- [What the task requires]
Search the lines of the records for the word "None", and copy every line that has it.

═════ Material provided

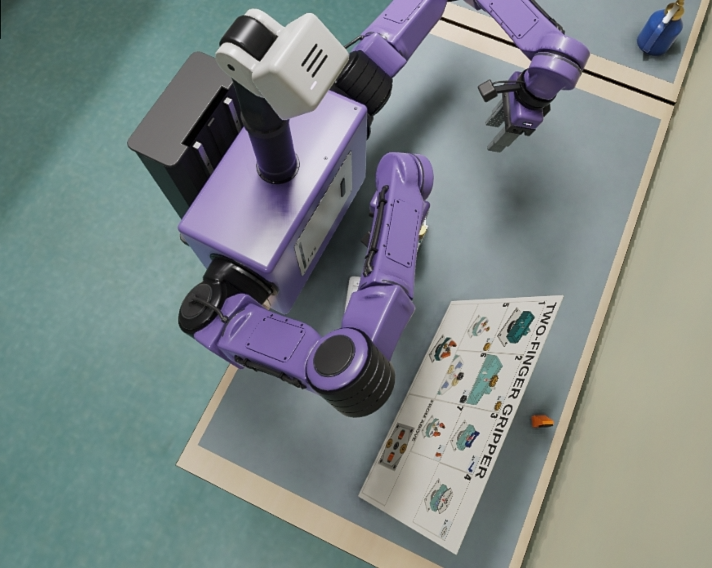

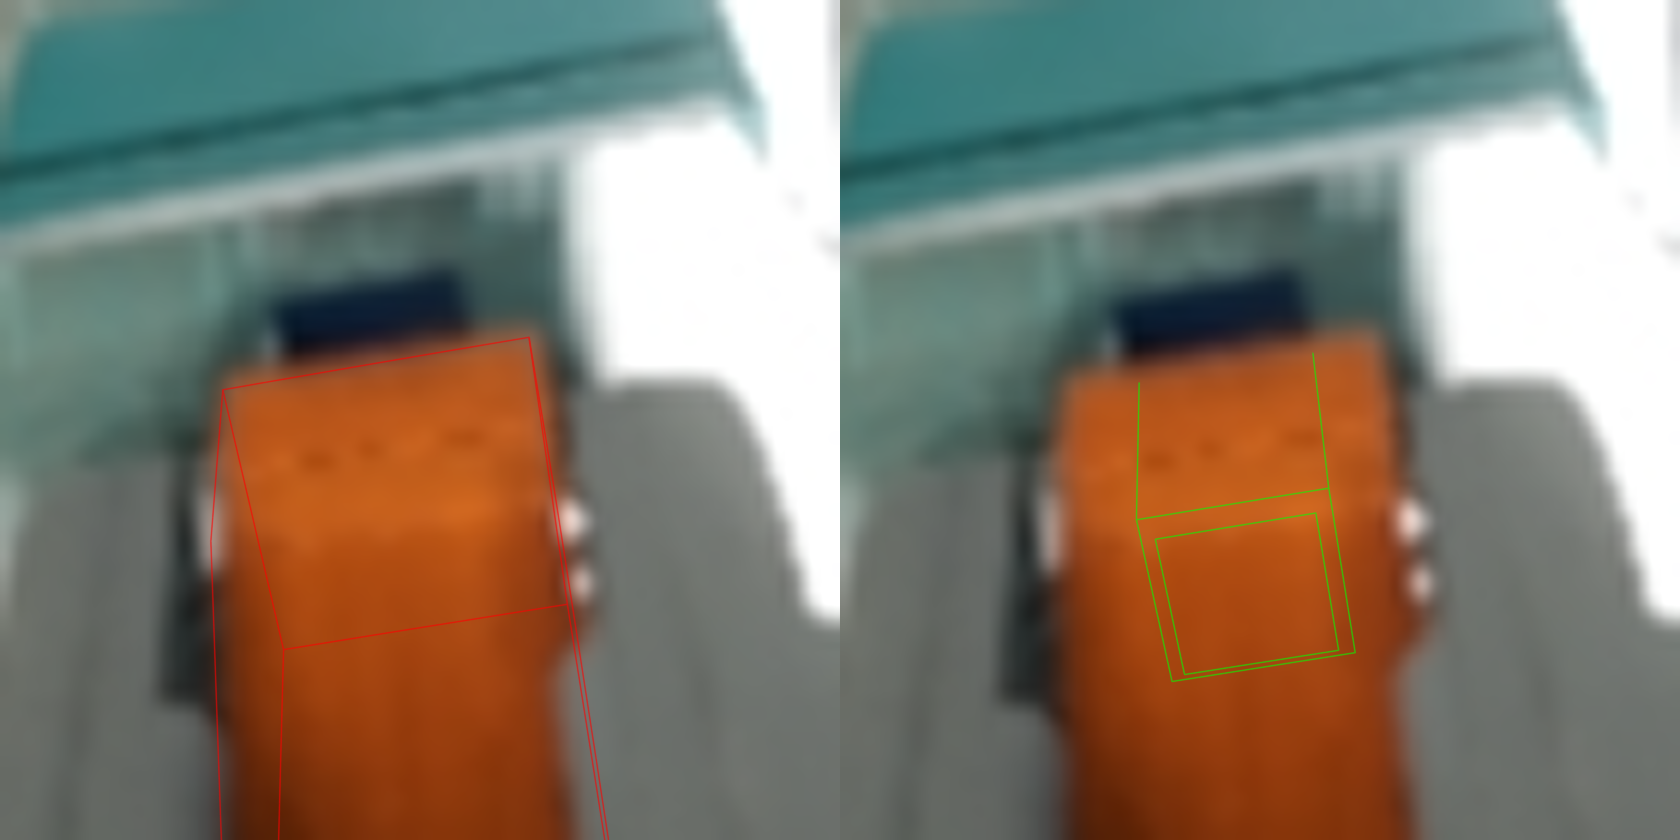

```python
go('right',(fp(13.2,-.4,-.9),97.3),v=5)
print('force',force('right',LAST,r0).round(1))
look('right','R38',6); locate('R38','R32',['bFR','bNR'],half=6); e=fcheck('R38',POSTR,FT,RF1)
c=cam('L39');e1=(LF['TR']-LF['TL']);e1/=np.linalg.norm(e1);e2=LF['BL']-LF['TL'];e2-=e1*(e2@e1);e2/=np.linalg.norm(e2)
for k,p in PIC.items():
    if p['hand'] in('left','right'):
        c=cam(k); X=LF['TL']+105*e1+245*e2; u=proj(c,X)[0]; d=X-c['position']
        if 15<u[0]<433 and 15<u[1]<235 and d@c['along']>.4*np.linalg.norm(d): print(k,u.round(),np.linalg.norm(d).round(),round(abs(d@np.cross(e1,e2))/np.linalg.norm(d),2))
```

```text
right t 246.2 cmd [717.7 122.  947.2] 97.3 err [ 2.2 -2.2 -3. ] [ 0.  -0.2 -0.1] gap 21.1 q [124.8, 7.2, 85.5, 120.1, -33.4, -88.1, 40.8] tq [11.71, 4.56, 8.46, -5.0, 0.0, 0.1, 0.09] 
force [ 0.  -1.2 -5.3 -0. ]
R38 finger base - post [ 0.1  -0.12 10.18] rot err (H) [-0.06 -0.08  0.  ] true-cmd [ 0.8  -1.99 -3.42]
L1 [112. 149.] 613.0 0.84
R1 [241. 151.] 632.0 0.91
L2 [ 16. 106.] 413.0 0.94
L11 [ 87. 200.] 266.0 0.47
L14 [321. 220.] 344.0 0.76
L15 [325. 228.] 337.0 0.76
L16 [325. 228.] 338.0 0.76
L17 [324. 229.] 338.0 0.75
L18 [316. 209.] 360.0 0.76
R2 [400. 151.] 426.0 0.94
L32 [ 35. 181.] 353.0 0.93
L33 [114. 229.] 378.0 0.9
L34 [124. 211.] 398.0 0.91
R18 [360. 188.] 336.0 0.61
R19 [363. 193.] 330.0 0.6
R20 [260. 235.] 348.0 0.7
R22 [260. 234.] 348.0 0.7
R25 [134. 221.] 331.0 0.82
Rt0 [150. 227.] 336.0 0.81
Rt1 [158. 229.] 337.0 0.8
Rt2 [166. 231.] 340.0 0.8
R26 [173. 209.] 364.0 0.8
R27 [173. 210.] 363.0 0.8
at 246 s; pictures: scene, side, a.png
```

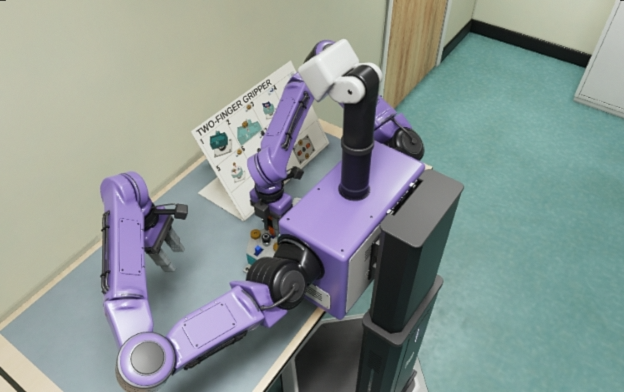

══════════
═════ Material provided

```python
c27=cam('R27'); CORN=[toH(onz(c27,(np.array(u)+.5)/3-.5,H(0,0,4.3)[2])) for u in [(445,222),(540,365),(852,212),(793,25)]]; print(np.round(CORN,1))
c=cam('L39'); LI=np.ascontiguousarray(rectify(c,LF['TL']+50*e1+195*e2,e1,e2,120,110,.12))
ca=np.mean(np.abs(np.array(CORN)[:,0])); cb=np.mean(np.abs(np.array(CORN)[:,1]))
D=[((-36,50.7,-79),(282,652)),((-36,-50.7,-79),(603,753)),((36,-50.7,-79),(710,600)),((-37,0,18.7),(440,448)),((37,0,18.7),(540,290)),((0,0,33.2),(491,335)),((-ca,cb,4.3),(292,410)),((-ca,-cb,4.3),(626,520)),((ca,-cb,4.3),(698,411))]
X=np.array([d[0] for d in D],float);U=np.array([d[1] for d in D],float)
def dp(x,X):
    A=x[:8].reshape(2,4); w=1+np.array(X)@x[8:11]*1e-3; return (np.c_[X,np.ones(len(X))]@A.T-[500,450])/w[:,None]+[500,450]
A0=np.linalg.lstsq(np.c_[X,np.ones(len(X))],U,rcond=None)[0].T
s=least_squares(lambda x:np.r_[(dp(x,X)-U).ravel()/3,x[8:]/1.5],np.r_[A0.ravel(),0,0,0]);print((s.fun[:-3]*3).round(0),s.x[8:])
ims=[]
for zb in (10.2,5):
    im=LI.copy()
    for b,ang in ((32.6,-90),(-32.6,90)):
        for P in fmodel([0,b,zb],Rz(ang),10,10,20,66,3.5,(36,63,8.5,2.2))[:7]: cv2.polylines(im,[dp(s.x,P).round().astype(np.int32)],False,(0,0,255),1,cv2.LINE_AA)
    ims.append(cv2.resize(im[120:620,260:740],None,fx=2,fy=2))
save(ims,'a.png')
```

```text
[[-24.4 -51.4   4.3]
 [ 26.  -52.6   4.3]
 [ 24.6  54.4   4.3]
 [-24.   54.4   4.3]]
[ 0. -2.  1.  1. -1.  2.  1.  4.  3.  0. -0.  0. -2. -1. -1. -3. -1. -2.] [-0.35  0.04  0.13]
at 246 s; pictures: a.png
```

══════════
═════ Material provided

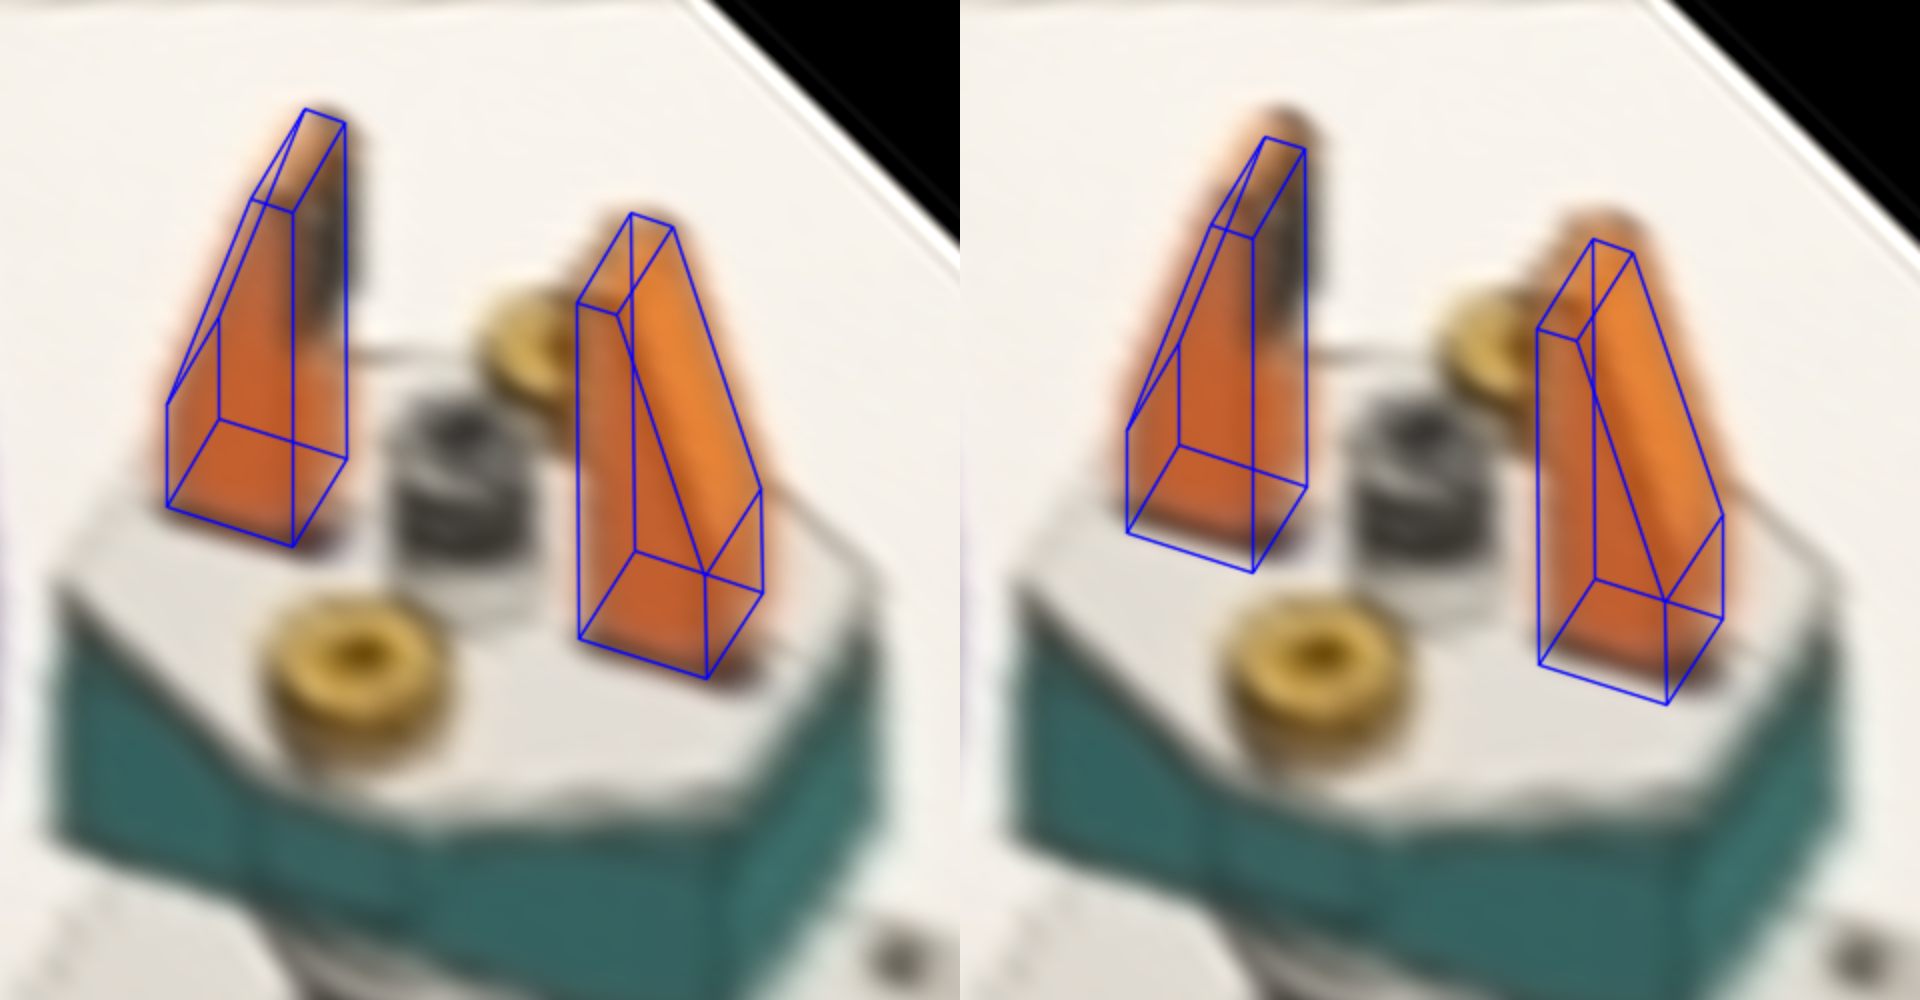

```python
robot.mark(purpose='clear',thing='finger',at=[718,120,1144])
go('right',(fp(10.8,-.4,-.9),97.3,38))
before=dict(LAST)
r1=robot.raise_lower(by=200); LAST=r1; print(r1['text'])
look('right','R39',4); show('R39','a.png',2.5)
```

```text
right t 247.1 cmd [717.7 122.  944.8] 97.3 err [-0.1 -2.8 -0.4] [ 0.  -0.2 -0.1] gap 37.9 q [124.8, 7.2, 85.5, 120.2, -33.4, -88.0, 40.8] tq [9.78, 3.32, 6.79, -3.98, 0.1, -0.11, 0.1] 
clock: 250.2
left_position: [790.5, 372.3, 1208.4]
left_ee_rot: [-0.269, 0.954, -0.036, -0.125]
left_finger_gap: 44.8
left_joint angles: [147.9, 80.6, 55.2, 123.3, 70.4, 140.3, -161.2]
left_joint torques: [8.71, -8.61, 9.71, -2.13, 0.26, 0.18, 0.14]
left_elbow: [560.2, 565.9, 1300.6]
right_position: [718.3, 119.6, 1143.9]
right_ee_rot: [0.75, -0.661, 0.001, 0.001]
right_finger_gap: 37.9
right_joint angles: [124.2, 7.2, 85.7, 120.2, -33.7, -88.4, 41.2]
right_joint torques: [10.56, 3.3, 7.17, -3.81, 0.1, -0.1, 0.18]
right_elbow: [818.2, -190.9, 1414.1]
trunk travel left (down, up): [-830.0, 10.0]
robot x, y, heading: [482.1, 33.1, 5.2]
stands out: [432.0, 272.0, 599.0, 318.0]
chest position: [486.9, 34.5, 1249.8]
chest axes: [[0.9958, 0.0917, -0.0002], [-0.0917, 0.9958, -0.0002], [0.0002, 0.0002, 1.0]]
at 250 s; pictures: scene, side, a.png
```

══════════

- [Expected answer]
    A=x[:8].reshape(2,4); w=1+np.array(X)@x[8:11]*1e-3; return (np.c_[X,np.ones(len(X))]@A.T-[500,450])/w[:,None]+[500,450]
A0=np.linalg.lstsq(np.c_[X,np.ones(len(X))],U,rcond=None)[0].T
    ims.append(cv2.resize(im[120:620,260:740],None,fx=2,fy=2))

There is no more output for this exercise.